Mr. Sanchez, of Scotia bank, is particularly optimistic about Colombia because its new president, Juan Manuel Santos, is taking steps to expand on the reform agenda established by his predecessor, Alvaro Uribe.

First, Mr. Santos is attempting to smooth relations with Venezuela dictator, Mr. Chavez, which deteriorated under Mr. Uribe. Mr. Sanchez said a good chunk of Colombia's manufactured goods, such as automobiles, have been Venezuela-bound but that trend has waned in recent years due to less-than-cordial diplomatic relations.
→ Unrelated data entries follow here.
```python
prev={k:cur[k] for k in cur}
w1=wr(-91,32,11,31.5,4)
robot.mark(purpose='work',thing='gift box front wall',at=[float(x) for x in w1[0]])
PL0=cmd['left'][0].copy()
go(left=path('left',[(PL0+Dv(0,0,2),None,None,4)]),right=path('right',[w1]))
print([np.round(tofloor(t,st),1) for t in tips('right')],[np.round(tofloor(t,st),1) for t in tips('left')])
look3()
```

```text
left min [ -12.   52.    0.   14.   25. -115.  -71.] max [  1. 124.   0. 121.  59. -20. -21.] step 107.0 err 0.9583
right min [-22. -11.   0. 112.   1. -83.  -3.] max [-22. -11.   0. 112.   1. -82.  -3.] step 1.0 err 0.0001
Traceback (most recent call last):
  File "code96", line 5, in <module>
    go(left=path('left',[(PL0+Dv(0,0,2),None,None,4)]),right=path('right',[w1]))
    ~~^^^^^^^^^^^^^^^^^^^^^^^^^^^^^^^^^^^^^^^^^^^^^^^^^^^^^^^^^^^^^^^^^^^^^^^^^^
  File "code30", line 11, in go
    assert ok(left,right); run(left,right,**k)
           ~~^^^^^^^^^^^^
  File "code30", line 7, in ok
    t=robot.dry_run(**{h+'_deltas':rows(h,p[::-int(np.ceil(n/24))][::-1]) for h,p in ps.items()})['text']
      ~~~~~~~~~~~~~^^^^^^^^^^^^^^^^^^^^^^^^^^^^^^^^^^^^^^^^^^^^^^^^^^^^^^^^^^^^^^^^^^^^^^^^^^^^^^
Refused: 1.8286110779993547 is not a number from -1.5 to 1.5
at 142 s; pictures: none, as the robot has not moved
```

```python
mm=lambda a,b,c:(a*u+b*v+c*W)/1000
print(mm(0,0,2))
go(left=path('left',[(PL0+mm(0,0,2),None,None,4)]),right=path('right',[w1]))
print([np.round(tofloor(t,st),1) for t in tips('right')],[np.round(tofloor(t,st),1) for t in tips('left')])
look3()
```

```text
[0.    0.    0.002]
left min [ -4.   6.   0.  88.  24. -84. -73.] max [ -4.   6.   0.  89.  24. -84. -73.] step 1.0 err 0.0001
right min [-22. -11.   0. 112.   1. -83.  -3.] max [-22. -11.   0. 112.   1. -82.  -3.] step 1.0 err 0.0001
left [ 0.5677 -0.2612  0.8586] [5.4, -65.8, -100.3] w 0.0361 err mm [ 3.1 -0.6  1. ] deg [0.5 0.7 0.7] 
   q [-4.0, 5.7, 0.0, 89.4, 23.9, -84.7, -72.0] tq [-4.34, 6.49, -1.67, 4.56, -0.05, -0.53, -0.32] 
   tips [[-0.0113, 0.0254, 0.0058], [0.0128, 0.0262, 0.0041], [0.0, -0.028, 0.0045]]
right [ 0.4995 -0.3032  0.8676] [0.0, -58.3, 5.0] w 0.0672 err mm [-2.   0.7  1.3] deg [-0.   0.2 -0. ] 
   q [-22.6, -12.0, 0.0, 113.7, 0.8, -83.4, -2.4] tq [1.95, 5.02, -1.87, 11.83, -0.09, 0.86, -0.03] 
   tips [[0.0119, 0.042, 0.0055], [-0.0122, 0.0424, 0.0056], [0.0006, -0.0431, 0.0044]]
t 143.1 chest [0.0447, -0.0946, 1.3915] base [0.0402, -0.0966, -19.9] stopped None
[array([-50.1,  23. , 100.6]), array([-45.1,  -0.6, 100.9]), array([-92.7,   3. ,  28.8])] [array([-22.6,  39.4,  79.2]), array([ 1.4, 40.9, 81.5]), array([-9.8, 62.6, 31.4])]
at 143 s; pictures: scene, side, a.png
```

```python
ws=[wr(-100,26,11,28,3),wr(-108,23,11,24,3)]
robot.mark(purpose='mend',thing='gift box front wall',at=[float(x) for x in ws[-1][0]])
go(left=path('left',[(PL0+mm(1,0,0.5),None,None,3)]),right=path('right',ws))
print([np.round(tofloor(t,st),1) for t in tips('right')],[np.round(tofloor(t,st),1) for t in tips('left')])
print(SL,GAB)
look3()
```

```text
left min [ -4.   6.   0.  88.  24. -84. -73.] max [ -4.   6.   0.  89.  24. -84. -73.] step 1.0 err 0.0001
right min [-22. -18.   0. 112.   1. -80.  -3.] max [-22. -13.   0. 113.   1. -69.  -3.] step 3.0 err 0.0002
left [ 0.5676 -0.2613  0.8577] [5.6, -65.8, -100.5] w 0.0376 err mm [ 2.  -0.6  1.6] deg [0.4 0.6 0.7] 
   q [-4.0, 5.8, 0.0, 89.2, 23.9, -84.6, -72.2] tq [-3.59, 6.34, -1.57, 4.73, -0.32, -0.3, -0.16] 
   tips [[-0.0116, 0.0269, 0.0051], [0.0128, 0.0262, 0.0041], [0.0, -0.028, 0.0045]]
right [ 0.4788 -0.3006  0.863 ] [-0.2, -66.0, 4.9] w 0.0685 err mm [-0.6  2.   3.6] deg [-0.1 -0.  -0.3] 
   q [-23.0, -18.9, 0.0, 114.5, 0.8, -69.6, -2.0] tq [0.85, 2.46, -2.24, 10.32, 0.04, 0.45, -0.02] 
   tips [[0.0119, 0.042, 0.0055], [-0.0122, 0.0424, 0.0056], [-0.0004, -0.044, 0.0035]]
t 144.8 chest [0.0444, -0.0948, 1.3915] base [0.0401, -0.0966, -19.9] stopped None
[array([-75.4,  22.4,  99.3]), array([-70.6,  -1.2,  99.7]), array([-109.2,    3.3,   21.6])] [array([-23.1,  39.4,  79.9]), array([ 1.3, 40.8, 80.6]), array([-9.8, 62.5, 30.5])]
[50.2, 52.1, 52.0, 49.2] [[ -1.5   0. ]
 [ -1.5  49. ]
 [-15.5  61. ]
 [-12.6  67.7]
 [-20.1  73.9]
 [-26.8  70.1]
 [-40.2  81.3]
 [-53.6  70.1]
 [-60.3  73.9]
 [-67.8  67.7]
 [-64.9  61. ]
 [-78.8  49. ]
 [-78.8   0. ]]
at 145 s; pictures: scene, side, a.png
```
The attempt to normalize relations is beginning to bear fruit, and Mr. Sanchez said this would prove positive for Colombian economic growth over the next 12 to 18 months.

And second, Mr. Santos is said to be pursuing new laws that would compel the government to put any extraordinary revenue gains from booming commodity prices into a rainy-day fund, much like Chile has established. The fund can be tapped in times when the economy sours.

The IMF has projected 4.7% GDP growth in Colombia this year and 4.6% expansion in 2011.

Peru might be overshadowed but not overlooked among the world's biggest investors. For the first six months of 2010, foreign direct investment increased 23% over the same period a year-ago, to US$3.44-billion, UN figures indicate, led by energy, mining and infrastructure companies.

In a recent forecast for clients, economists at Spanish lender Banco Bilbao Vizcaya Argentaria SA said Peru's robust growth -- of 6.8% this year and 5.7% in 2011 -- would be underpinned by several factors, among them: strong growth in private consumption due to a permanent increase disposable household income; heavy investment in commodity plays and infrastructure projects that are expected to total 26% of GDP in 2012; and robust terms of trade as commodities continue an upward climb.

Mr. Sanchez added that banking penetration -- or loans and deposits as a percentage of GDP -- in both Colombia and Peru are low compared to the Latin American leader, Chile. "So there is additional scope for a more balanced expansion of their economies."